Лера нервно тряхнула рукой – как же хорошо, что она живет далеко от своей семейки – в жопу лазейки.
– Ладно, мать, мне некогда. Позвони потом, ладно? – Она уже собралась положить трубку, но та выкрикнула:
– Подожди! Я приехать хочу! Надо ж побыть рядом с тобой в такой момент. Катя тоже собирается…
Лерку аж передернуло. Только не это! На похороны вся Рублевка соберется, а у нее тут мамаша – мышь серая – и сестрица с подбитым глазом. Вот позорище-то! Мало она на них там, дома, насмотрелась, так нет, надо еще и сюда припереться при полном параде, чтобы на них все любовались. Со стыда сгореть от такой родни!
– Нет, мам, не надо ехать. Здесь вас не поймут.
– То есть… То есть как не поймут? И кто? Мы же к тебе едем, Лерочка…
– Слушай, давай так: ты мне не мешаешь жить, а я – вам, – отрезала Лерка. – У каждого своя территория. И без обид. Я уже вашими проблемами по горло сыта, с рождения в них купаюсь.
Она не видела лица матери, но прекрасно представляла его – кругленькое, морщинистое, наверняка с вытаращенными от удивления глазами, выбившимися из жидкого пучка седыми волосинками. Смешное и жалкое зрелище. Мать давно уже превратилась в старуху. Когда она состарилась? В сорок? Сорок пять? Кажется, что всегда была такой. Ей и сейчас-то немного, что-то около пятидесяти, а такая древняя и тупая. Потому что все свои годы на пьянчугу гробит, любуется на отцовские попойки.

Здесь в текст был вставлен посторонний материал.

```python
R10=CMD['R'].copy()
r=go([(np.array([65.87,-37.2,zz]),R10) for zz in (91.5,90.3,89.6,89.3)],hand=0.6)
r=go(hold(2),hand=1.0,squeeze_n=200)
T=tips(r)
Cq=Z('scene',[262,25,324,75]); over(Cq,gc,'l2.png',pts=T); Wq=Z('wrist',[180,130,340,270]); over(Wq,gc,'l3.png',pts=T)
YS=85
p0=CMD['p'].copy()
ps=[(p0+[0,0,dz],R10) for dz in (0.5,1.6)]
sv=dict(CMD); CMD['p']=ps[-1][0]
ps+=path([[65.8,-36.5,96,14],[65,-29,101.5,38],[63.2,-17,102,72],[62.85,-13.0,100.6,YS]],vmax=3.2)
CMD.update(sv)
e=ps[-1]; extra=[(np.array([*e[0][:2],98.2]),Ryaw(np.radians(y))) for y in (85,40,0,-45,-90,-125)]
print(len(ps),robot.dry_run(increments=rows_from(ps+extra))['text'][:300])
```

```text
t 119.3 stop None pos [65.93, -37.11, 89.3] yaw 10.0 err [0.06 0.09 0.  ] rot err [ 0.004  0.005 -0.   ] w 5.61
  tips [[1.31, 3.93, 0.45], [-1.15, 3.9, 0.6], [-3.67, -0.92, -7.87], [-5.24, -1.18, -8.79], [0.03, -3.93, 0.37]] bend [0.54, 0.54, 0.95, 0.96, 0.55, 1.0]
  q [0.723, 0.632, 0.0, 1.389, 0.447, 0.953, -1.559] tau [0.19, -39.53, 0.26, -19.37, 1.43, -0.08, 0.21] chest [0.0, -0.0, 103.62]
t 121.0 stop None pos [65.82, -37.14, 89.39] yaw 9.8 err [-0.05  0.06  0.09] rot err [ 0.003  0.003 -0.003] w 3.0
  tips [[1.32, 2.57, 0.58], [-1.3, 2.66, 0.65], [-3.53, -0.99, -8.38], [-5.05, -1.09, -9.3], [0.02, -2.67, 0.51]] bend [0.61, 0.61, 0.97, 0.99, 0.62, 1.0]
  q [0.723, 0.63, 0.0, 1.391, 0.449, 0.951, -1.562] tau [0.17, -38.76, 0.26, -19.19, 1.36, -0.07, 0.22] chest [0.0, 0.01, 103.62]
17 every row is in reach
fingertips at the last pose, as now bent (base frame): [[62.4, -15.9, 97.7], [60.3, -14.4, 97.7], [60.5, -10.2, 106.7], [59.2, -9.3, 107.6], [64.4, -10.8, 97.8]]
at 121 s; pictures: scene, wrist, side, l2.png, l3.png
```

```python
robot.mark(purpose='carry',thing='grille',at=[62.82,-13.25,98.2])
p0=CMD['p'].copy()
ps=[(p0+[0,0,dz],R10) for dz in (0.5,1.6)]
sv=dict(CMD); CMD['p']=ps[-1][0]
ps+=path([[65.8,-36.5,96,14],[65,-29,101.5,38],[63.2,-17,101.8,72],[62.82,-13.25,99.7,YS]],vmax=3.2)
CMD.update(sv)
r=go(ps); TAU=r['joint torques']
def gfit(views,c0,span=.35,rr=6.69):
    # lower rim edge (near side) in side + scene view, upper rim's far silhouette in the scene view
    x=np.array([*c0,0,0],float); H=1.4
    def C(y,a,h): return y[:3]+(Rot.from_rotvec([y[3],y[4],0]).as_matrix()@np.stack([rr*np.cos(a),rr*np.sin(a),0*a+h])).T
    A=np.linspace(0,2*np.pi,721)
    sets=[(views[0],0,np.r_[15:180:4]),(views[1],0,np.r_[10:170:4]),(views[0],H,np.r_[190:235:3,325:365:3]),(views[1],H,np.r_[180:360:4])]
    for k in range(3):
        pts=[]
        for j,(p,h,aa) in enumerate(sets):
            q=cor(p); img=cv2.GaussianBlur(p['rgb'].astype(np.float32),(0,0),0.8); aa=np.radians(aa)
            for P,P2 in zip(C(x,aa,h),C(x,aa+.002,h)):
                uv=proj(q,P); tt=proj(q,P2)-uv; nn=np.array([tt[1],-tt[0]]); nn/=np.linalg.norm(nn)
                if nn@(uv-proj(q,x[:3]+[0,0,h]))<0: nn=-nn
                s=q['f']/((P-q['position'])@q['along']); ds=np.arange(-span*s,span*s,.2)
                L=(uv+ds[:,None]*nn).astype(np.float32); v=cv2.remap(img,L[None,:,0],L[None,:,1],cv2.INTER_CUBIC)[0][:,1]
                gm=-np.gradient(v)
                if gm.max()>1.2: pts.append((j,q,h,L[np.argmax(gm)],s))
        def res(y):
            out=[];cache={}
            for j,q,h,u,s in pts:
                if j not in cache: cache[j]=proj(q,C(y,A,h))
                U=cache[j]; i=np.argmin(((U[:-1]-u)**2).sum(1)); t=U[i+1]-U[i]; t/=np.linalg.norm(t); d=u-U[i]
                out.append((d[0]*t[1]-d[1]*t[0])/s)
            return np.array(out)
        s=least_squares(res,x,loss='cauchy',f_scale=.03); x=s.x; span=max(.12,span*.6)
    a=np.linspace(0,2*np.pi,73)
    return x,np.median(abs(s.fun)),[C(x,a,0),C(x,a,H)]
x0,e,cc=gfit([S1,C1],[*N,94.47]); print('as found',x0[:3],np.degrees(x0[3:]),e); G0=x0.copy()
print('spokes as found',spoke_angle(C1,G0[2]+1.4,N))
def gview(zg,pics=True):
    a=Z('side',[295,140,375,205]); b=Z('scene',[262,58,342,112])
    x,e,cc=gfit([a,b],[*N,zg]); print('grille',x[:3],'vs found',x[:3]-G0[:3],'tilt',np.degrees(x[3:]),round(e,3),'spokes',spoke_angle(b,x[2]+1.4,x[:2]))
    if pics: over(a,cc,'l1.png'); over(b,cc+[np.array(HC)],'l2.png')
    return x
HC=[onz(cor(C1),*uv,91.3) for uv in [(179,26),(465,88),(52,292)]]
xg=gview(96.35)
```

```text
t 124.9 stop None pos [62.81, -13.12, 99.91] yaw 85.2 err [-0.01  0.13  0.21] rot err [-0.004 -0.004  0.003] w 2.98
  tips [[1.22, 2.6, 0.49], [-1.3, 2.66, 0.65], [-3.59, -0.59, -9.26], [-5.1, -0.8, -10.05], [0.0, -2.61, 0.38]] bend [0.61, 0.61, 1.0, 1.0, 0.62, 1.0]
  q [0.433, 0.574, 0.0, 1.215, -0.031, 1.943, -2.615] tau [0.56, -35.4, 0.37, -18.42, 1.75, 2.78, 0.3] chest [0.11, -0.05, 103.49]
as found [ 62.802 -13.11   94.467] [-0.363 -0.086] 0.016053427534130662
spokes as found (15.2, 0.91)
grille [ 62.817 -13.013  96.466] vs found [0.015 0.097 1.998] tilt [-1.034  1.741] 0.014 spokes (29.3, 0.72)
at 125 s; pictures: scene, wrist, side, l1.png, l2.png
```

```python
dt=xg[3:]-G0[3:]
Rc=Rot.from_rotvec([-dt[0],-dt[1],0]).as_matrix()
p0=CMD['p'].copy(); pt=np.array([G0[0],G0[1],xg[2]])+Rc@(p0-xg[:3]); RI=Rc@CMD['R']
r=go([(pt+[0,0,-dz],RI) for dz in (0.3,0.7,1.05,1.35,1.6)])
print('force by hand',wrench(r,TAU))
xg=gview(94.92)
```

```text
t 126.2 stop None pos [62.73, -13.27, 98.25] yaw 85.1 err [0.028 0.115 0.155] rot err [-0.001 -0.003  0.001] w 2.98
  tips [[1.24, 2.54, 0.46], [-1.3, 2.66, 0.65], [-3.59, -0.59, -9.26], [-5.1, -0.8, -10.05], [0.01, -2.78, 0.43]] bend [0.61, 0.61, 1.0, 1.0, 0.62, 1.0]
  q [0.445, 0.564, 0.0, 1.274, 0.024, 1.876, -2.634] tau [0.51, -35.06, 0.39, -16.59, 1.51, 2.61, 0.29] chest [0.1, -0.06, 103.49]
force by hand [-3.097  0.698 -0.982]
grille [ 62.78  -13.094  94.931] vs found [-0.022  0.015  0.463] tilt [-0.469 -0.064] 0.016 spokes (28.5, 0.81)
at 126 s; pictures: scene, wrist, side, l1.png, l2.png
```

Папаша уже давно из ума выжил, говорят, совсем тю-тю, вообще не соображает.
– Ты что же, стесняешься нас? – догадалась наконец старая курица.
– Мам, а ты подумай сама, а как вас не стыдиться-то? Одеты как лахудры, одна хуже другой… Как я вас с нормальными людьми за одним столом посажу? Нет уж, спасибо за сочувствие, но лучше оставайтесь дома.
Лера положила трубку и выкинула этот разговор из головы. Ей и других проблем хватало.
То утро, когда обнаружили мертвого Андрея, было, конечно, сущим кошмаром. Лера накануне вернулась, как обычно, поздно, хотя в тот вечер с Жужжей не встречалась, да и Светка занята была, сказала: «Надо иногда и дома с мужем побыть, для поддержания, так сказать, огня в семейном очаге». Пришлось от безысходности Таньке звякнуть, но все обернулось ничего, затусили они здорово. Домой Лера прилетела без задних ног и под хорошим градусом, хлопнулась на постель и отрубилась. А утром проснулась оттого, что по всему дому шум, крики, беготня. Спросонья испугалась, конечно, а когда узнала, в чем дело, то перепугалась еще больше.
Андрея нашли в дальней комнате для гостей, в кресле перед телевизором. Потом выяснилось, что он еще с вечера был мертв, часов с десяти, с одиннадцати. Врач сказал: «Сердце». А позже вскрытие показало, что Дрюня обезболивающее лекарство принял и коньяком запил, а это категорически нельзя. Никак не сочетается такое лекарство с алкоголем, об этом во всех инструкциях к нему пишут.
Служба безопасности, конечно, жуткий хай подняла. Весь дом перерыли, бутылку и бокал, из которых Астахов пил, на экспертизу посылали, даже отпечатки пальцев снимали. Видимо, подозревали что-то, проверяли, не отравили ли ее мужа. Лера, когда об этом услышала, перепугалась насмерть. А ну как и правда убийство? А значит, и ее саму, не ровен час, убить могут, кто их, этих злодеев, знает, что у них в голове? Но, слава тебе господи, обошлось. Все оказалось чисто. В бутылке, кроме коньяка, ничего не нашли, отпечатков тоже подозрительных не было. В офисе у мужа многие вспомнили, что он в тот день на сердце жаловался, – и Вдовин, и Михаил, второй помощник, и Варька – секретарша. Странно только, что Андрей обезболивающее принял, а не сердечное, уж коли ему стало нехорошо. Но, видно, пьяный был, вот и выпил первое попавшееся. Тем более что это самое обезболивающее у них во всех ванных по аптечкам лежало, пока Лерка не приказала выбросить от греха.